SA must reignite its manufacturing sector if it hopes to achieve sustainable economic growth, Justin Barnes, the government’s chief private sector adviser on automotive policy, said last week.
Years of underinvestment and “deindustrialisation” had created a huge gap between SA and other developing countries, he said.
In the 20 years to 2018, SA’s average per capita value addition through manufacturing was 0.5%, compared with 8% in Vietnam and 5.7% in India.
“We urgently need to develop a commitment to manufacturing,” he said.
Barnes, director of the Toyota Wessels Institute for Manufacturing Studies (Twims), was speaking from its Durban campus at the announcement of an R18m corporate investment in research.
Vehicle manufacturer Toyota, components group Metair, clothing group TFG and sugar producer Illovo Africa have donated a combined R18m to sponsor chairs in, respectively, lean management, green manufacturing, future manufacturing and African trade and industrialisation.
The institute, founded in 2018, operates as part of Pretoria University’s Gordon Institute of Business Science (Gibs). It offers an MBA degree and executive education short courses. Barnes said the new chairs would allow it to branch out into specialist research.
Despite carrying Toyota’s name, Twims is open to anyone wanting to study manufacturing. Barnes said the educational institution, the only one of its kind in SA, had begun to attract students from other local motor companies as well as elsewhere in Africa.

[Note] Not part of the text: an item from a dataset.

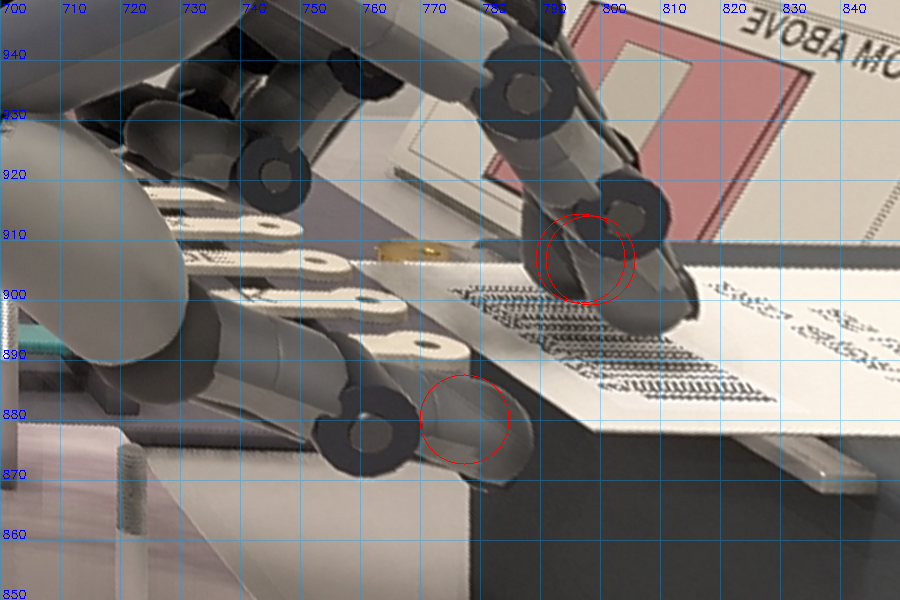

He said: “SA has lagged the rest of the developing world in harnessing manufacturing ... and it is even more pronounced for the rest of the continent. We have to create a new generation of skilled, knowledgeable industrial leaders.”
Barnes is chief architect of the government’s SA Automotive Masterplan, which is due to launch on July 1 and shape the motor industry until 2035. One of its pillars is the creation of a pan-African motor industry that will increase vehicle demand and enable more countries to develop a manufacturing base.